D’Ornano: “Meaning?”

Poniatowski: “If it was really our men they were trying to eliminate, it must have been to prevent them from discovering something.”

Giscard: “This … club?”

Poniatowski: “Or something else.”

D’Ornano: “So we should send them to the USA?”

Giscard (sighing): “Doesn’t he have a phone, this American?”

Poniatowski: “The kid says it’ll be a chance to ‘get down to brass tacks.’”

D’Ornano: “You don’t say! So that little twat wants to go on a trip paid for by the Republic?”

Giscard (perplexed, as if chewing on something): “Given the available evidence, wouldn’t it be just as useful to send them to Sofia?”

Poniatowski: “Bayard’s a good cop, but he’s no James Bond. Maybe we could send a Service Action team?”

D’Ornano: “To do what? Bump off some Bulgarians?”

Giscard: “I’d rather keep the Ministry of Defense out of all this.”

Poniatowski (grinding his teeth): “Besides, we don’t want to risk a diplomatic crisis with the USSR.”

D’Ornano (trying to change the subject): “Talking of crisis, what’s happening in Tehran?”

Giscard (starting to leaf through L’Express again): “The shah is dead, the mullahs are dancing.”

Poniatowski (pouring himself a neat vodka): “Carter is screwed. Khomeini will never free the hostages.”

Silence.

In L’Express, Raymond Aron writes: “It is better to let laws become dormant when, rightly or wrongly, they are refused by the morals of the day.” Giscard thinks: “How wise.”

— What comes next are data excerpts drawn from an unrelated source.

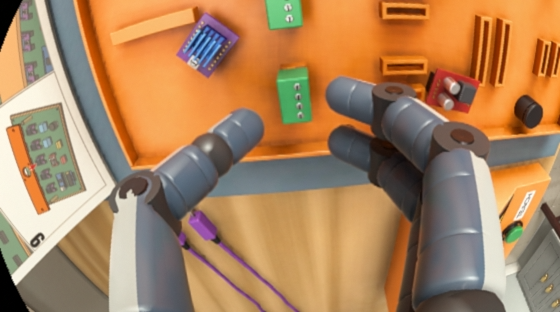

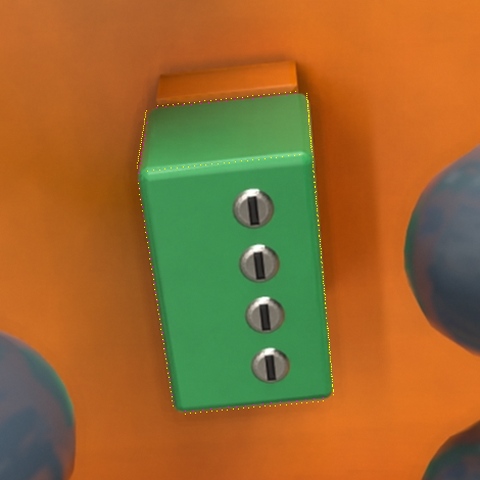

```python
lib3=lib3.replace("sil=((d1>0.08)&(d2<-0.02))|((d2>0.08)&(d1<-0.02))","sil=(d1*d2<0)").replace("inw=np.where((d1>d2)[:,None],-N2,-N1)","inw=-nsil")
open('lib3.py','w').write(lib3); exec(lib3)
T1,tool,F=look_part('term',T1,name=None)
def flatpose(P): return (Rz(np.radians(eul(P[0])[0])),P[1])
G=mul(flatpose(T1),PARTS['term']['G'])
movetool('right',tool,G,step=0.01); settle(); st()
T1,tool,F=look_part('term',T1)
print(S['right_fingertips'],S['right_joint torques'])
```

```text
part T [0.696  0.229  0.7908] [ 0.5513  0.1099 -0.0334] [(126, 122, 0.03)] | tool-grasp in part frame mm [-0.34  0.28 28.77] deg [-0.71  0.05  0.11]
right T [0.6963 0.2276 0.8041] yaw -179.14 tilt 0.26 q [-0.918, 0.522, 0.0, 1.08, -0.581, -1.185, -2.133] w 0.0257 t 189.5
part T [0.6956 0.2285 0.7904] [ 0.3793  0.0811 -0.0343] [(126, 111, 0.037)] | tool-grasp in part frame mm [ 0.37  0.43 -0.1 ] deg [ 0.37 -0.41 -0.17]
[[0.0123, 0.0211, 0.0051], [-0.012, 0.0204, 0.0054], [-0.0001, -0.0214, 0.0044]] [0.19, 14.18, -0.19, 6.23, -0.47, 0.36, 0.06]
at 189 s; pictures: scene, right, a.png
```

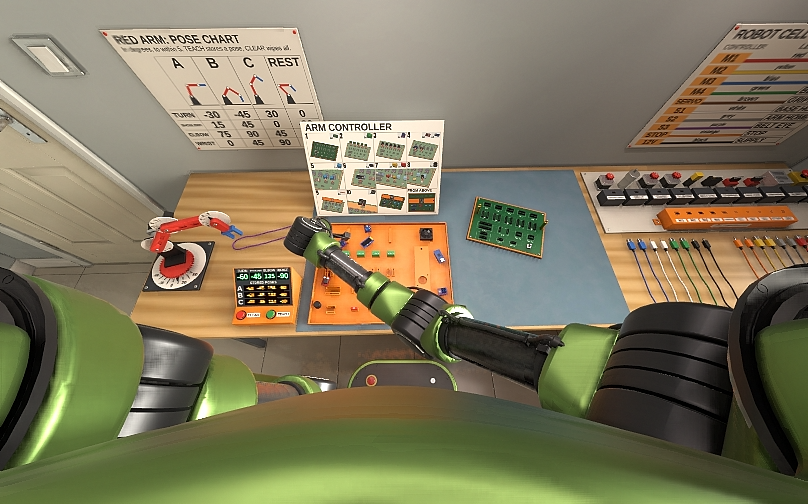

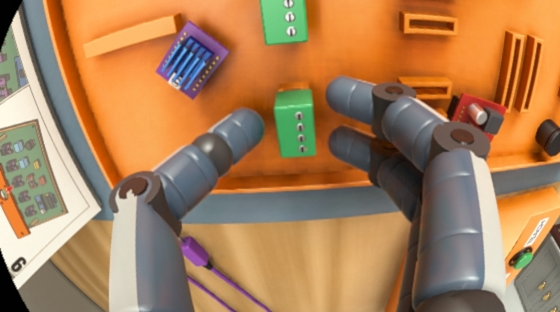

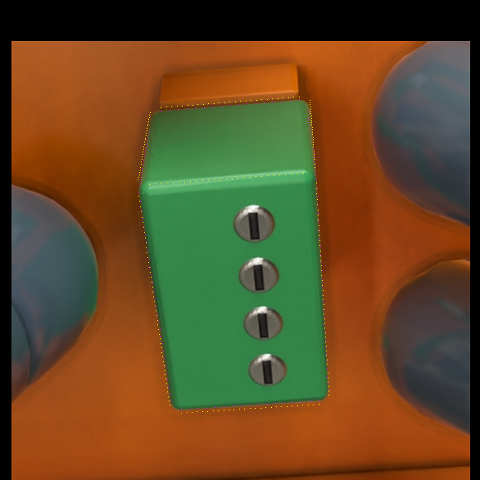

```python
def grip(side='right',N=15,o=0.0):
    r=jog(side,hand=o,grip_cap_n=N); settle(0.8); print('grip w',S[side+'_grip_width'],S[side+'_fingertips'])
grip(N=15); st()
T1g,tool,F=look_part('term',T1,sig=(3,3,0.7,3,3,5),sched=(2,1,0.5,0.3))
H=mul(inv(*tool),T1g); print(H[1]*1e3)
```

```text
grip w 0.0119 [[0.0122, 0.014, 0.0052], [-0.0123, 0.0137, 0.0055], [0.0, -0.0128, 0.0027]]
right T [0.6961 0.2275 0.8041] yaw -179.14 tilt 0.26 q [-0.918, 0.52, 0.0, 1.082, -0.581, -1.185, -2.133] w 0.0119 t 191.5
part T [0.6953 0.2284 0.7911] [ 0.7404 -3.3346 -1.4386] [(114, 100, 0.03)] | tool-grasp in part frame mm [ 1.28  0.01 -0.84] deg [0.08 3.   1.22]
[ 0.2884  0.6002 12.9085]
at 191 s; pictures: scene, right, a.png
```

Poniatowski kneels in front of the refrigerator.

D’Ornano: “Uh, and the philosopher who killed his wife?”

Poniatowski: “Who cares? He’s a Commie. We shut him up in an asylum.”

Silence. Poniatowski gets some ice cubes from the icebox.

Giscard (in a belligerent voice): “This case must not have any influence on the campaign.”

Poniatowski (who understands that Giscard has returned to the subject at hand): “We can’t find the Bulgarian driver or the fake doctor anywhere.”

Giscard (tapping his index finger against his leather desk blotter): “I don’t care about the driver. I don’t care about the doctor. I don’t care about this … Logos Club. I want the document. On my desk.”





50


When Baudrillard learned that under the weight of more than 30,000 visitors the metallic structure of the Centre Georges-Pompidou, opened by Giscard in 1977 on Rue Beaubourg and immediately nicknamed “The Refinery” or “Our Lady of the Pipes,” risked “folding,” he grew as excited as a child, like the rascal of French Theory that he is, and wrote a little book entitled The Beaubourg Effect: Implosion and Deterrence.

“That the mass (of visitors) magnetized by the structure should become a destructive variable for the structure itself—this, if the designers intended it (though how could we hope for that?), if they planned, in this way, the possibility of putting an end, in a single blow, to the architecture and culture … then Beaubourg constitutes the most audacious object and the most successful happening of the century.”

Slimane knows the Marais quarter well, and in particular Rue Beaubourg, where students line up as soon as the library opens. He knows it because he’s seen all this when coming out of clubs, exhausted by the night’s excesses and wondering how two worlds could coexist in parallel like this without ever touching.

But today, he is in the line. He smokes, his Walkman’s earphones stuck in his ears, trapped between two students with their noses in books. Discreetly, he tries to read the titles. The student in front is reading a book by Michel de Certeau entitled The Practice of Everyday Life. The other, behind him, Cioran’s The Trouble with Being Born.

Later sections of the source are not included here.